Степа никакого мне выговора не дал, а я сильно-таки застыдилась. Я почувствовала, что, о чем бы мы ни заговорили с ним, всегда будет всплывать наружу что-нибудь такое, из чего мне придется краснеть. Степа такой человек, с которым ни лгать, ни выворачиваться
Перечитаю-ка я все его письма из-за границы, взвешу каждое слово. Это мне поможет изучить его.

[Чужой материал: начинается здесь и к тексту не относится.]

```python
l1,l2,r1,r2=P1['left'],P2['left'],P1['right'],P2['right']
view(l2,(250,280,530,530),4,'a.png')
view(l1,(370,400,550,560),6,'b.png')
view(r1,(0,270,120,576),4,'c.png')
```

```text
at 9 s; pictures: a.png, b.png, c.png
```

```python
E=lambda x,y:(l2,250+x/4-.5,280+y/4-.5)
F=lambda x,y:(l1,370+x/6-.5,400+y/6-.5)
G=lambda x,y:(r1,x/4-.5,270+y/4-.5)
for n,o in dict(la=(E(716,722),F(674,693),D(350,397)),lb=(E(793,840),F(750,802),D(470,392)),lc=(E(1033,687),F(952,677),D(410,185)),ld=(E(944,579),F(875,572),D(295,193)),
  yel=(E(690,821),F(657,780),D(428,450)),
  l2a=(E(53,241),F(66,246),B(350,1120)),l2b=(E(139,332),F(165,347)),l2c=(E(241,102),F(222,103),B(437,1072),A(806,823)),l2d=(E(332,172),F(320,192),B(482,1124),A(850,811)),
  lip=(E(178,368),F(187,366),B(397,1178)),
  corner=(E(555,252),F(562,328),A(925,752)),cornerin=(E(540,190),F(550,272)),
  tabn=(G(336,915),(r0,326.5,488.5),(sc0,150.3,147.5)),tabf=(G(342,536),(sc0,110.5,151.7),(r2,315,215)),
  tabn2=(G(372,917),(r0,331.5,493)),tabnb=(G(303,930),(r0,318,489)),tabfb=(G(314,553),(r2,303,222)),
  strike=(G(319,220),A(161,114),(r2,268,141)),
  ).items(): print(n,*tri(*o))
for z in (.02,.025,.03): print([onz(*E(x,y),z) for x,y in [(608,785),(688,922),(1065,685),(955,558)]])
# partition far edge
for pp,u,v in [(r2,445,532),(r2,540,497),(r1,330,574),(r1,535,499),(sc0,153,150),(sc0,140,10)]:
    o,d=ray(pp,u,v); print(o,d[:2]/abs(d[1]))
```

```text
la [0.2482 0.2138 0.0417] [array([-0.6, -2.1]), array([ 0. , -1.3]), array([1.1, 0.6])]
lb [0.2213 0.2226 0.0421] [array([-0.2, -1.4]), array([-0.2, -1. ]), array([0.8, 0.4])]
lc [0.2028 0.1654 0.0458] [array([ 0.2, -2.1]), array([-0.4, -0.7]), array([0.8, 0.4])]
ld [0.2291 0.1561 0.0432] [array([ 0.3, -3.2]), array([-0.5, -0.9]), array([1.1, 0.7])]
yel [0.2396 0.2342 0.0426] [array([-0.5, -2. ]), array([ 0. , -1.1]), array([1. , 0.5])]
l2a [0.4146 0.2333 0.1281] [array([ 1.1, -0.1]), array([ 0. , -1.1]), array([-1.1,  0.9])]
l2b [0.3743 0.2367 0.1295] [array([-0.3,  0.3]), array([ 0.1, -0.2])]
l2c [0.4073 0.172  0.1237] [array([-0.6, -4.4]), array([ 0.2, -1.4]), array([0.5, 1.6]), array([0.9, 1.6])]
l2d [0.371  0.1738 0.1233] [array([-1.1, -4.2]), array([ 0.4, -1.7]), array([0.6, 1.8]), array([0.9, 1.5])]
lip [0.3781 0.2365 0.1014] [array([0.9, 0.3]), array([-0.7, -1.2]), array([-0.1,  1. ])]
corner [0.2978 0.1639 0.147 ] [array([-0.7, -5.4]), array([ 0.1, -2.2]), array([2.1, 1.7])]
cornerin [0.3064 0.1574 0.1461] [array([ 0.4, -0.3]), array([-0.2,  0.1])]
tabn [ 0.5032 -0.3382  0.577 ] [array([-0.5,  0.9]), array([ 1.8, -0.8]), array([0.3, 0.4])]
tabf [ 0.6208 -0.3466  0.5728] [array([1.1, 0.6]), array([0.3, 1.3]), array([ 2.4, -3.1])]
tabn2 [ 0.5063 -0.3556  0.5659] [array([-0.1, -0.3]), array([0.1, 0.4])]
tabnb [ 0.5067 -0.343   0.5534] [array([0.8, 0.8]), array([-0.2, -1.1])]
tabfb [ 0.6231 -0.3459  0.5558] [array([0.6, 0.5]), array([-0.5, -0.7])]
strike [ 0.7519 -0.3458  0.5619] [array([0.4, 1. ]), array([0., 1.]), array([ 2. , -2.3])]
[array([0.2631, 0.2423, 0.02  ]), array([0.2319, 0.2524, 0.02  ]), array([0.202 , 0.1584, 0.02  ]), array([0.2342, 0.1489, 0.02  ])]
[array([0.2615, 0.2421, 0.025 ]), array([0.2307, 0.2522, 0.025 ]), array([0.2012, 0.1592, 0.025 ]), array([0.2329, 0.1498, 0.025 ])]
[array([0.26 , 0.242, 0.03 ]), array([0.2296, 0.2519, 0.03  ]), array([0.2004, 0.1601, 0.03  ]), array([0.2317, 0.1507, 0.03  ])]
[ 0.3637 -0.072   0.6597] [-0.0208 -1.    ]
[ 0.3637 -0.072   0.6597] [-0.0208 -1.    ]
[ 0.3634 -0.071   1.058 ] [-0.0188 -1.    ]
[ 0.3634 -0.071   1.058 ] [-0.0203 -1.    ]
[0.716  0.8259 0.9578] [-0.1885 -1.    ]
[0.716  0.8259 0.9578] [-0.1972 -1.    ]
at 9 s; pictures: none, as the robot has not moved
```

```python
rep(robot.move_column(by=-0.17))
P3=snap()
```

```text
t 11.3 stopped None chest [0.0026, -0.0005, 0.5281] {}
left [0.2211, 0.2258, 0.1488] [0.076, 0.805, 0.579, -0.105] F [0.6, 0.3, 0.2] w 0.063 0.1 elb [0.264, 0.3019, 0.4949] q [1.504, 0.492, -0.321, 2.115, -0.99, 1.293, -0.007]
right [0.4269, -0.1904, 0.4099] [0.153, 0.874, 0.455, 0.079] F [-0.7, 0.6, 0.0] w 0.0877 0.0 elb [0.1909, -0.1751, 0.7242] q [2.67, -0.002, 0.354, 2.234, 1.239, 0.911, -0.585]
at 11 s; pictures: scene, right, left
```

Зачем я употребила это скверное слово? Оно мне напомнило Домбровича и его житейскую теорию.
Как мне ни хотелось в этот вечер изливаться перед Степой, он все-таки не допустил… Ему не хочется теперь интимных разговоров. Он бережет меня. Посидел полчасика, дождался визита Зильберглянца и уехал вместе с ним.
11 апреля 186*
Вечер. — Понедельник
Я совсем здорова. Каталась сегодня в карете. Ем хорошо и тихо сплю.
Домбрович был еще раз. Его не приняли. Я посоветовалась со Степой. Он мне сказал:
— Напрасно ты это делаешь, Маша. Ты избегаешь его, как трусливая девочка. Что он такое за вампир? Ты не хочешь объяснений, я это понимаю. Прими его при ком-нибудь.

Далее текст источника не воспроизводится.